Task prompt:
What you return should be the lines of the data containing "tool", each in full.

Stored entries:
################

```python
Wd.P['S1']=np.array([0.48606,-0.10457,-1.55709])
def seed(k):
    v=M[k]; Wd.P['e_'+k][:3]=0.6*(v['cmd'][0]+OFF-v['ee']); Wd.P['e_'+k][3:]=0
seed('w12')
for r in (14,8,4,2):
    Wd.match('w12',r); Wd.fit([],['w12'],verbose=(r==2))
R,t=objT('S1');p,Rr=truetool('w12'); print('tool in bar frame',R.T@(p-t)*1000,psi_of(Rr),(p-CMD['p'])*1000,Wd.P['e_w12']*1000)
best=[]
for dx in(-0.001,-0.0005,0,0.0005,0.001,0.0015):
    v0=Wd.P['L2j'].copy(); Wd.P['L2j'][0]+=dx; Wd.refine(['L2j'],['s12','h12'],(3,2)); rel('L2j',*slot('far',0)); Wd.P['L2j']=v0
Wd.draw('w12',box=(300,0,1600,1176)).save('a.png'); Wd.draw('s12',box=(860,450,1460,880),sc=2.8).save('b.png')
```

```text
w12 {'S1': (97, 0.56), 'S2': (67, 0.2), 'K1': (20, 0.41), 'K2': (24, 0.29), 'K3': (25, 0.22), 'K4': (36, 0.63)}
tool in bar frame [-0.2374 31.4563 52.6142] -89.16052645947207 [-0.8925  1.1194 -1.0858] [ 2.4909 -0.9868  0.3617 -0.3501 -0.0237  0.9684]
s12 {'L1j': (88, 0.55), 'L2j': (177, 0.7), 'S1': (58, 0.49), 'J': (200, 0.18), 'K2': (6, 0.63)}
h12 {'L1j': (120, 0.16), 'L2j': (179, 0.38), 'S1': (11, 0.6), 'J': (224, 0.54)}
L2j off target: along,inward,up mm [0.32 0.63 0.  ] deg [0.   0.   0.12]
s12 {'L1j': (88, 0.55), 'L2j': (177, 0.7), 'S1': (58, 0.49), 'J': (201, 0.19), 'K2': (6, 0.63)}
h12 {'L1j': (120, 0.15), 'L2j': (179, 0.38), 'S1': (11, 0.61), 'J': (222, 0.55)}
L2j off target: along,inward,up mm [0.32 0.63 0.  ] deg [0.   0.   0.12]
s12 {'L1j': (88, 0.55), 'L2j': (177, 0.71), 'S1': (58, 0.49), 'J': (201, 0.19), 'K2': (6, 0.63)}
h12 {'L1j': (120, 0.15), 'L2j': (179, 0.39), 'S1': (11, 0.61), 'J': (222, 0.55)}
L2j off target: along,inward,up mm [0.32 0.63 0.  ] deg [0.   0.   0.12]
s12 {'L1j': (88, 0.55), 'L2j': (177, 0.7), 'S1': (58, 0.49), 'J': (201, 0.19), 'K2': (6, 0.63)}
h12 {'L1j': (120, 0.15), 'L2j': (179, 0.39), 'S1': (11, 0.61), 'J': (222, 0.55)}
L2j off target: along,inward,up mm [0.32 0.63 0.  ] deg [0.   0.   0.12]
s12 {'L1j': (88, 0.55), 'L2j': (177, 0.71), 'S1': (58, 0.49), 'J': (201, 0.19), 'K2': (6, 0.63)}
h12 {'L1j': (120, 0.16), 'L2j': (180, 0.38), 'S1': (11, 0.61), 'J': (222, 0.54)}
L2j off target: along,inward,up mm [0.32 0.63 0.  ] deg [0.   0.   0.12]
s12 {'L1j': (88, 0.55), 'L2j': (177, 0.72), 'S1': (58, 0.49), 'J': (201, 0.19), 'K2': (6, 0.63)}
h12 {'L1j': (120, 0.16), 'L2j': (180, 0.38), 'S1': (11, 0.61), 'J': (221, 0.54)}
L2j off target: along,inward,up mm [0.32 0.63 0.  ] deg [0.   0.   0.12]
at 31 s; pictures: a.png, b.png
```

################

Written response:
R,t=objT('S1');p,Rr=truetool('w12'); print('tool in bar frame',R.T@(p-t)*1000,psi_of(Rr),(p-CMD['p'])*1000,Wd.P['e_w12']*1000)
tool in bar frame [-0.2374 31.4563 52.6142] -89.16052645947207 [-0.8925  1.1194 -1.0858] [ 2.4909 -0.9868  0.3617 -0.3501 -0.0237  0.9684]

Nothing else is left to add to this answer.